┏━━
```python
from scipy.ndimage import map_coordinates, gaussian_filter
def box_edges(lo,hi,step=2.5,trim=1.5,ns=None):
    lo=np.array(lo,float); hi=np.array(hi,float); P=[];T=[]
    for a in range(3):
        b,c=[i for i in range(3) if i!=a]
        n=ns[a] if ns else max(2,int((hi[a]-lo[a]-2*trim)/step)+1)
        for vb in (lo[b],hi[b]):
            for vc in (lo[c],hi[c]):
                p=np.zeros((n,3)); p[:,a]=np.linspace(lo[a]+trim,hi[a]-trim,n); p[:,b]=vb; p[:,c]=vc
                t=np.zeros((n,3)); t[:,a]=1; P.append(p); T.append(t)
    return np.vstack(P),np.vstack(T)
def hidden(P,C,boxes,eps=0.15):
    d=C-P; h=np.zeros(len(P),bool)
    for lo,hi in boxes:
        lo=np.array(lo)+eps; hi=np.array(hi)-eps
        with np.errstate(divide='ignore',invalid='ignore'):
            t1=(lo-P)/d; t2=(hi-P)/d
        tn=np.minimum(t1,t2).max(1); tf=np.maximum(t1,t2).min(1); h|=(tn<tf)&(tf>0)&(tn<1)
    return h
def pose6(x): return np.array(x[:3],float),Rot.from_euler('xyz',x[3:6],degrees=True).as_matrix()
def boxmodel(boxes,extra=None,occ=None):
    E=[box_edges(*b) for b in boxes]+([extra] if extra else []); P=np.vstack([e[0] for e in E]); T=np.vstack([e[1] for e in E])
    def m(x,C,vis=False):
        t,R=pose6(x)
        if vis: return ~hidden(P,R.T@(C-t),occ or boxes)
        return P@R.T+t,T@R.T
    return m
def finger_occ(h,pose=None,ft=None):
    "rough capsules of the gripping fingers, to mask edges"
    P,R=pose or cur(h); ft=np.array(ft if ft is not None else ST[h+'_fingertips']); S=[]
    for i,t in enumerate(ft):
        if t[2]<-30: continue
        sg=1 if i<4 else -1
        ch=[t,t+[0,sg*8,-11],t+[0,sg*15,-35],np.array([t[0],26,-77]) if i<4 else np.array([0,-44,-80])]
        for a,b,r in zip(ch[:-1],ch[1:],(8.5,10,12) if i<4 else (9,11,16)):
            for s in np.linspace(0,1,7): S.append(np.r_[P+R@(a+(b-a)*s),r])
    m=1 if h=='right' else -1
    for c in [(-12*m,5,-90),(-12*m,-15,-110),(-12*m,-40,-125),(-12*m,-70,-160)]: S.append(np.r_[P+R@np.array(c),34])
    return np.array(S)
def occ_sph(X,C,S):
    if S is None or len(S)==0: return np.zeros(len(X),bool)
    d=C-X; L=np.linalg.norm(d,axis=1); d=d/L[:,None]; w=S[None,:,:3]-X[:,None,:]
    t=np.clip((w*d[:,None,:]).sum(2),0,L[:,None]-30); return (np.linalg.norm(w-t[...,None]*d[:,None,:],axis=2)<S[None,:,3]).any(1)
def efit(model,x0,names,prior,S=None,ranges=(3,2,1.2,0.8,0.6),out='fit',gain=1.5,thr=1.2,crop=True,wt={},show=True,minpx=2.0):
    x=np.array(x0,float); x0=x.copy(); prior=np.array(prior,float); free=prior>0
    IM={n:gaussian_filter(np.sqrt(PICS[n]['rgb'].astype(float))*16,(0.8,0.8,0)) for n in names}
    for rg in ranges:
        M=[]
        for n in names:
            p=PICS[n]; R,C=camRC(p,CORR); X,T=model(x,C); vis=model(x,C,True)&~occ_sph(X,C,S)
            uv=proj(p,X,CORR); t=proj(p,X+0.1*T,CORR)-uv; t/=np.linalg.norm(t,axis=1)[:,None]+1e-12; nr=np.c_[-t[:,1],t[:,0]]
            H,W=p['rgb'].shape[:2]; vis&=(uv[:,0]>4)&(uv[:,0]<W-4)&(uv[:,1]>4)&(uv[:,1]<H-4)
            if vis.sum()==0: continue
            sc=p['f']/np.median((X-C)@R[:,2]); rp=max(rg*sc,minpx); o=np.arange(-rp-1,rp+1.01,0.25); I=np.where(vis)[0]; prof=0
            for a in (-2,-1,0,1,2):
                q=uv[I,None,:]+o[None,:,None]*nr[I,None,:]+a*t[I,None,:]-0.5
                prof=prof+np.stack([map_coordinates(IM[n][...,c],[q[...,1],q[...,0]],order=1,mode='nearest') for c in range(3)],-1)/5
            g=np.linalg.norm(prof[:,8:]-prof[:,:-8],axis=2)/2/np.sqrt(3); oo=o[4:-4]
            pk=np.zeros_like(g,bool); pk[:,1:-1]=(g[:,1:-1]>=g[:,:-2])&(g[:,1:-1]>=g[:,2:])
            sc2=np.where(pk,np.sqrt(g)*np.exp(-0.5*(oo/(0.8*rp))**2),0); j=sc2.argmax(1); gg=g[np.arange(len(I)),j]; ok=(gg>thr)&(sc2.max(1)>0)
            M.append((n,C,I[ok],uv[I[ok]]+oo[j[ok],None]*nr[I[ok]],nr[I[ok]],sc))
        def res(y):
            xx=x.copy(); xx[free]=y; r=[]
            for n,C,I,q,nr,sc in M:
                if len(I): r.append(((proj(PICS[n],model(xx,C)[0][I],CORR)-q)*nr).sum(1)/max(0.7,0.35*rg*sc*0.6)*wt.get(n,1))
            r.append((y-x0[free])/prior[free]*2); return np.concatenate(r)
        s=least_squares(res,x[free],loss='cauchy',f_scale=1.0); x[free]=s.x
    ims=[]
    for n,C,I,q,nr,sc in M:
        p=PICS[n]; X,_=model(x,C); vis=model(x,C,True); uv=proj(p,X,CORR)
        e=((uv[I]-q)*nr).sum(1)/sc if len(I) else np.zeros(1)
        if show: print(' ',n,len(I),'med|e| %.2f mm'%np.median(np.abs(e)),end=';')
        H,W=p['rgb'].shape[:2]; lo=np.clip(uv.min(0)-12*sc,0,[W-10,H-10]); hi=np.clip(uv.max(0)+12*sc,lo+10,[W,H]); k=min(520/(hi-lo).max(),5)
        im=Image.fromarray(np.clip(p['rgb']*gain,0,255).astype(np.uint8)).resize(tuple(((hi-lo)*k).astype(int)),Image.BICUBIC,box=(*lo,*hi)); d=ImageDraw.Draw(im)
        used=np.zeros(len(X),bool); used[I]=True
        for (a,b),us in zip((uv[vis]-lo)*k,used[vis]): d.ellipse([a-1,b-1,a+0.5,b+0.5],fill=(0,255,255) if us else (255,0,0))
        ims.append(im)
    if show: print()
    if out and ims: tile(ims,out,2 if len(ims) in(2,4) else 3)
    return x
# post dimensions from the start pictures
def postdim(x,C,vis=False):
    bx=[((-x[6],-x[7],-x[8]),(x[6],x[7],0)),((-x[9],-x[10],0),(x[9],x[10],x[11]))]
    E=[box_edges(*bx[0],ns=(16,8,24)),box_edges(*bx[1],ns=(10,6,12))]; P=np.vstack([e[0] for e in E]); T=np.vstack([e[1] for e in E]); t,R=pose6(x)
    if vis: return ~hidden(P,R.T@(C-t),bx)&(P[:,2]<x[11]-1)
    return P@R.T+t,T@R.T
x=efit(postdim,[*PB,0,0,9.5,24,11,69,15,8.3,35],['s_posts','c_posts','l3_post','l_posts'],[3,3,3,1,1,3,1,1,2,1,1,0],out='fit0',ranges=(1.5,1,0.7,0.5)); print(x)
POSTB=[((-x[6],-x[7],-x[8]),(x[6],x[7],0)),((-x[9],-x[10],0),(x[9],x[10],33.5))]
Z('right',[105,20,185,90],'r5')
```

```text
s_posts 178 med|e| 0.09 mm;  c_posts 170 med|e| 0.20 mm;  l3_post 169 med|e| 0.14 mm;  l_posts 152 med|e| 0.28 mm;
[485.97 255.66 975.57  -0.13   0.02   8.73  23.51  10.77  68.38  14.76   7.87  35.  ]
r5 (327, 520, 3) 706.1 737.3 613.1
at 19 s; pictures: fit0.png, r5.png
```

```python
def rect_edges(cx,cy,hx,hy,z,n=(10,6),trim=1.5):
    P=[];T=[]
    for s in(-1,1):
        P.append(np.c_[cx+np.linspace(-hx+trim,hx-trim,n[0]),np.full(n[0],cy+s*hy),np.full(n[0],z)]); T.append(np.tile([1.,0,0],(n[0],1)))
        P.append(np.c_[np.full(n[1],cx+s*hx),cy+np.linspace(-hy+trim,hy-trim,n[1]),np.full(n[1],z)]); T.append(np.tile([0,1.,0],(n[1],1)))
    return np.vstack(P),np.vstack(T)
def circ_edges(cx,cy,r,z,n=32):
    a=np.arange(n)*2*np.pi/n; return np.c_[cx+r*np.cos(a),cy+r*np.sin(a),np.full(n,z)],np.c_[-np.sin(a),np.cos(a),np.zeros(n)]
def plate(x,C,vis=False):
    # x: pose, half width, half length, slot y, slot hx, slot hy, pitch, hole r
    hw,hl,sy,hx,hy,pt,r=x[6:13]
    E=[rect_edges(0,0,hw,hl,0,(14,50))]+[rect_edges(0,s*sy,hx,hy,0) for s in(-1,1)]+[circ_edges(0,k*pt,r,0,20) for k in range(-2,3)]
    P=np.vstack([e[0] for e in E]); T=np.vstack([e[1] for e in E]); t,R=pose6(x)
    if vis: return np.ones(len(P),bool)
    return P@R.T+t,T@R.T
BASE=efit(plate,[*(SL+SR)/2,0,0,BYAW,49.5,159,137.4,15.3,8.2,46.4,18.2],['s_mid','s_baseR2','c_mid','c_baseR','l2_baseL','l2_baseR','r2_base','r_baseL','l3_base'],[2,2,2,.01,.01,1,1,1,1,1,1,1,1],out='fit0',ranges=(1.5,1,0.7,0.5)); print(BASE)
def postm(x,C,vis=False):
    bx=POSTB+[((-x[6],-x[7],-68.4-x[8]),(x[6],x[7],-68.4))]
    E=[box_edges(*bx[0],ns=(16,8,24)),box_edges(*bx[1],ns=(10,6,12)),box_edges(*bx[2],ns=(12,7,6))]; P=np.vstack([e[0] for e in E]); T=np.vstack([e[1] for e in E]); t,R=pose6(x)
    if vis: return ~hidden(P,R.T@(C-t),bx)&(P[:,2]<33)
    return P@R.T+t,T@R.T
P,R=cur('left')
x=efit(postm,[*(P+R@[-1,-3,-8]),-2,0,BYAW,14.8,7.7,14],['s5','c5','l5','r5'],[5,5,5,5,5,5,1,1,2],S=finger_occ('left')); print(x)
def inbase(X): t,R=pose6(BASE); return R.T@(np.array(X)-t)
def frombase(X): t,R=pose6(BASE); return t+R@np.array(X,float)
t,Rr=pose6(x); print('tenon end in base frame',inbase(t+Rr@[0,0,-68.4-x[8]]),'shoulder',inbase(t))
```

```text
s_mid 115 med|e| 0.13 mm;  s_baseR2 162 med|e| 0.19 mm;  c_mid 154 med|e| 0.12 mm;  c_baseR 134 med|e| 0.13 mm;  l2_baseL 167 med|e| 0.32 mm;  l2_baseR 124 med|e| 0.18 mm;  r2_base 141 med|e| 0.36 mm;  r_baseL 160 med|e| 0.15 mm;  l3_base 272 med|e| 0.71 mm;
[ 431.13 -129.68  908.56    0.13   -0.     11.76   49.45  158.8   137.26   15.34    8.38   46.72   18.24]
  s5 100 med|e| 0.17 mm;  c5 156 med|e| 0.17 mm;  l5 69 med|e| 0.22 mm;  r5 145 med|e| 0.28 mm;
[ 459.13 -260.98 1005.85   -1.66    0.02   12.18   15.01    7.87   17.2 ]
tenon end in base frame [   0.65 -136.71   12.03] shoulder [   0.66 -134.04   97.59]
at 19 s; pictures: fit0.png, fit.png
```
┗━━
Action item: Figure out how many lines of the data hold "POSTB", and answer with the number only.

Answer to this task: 2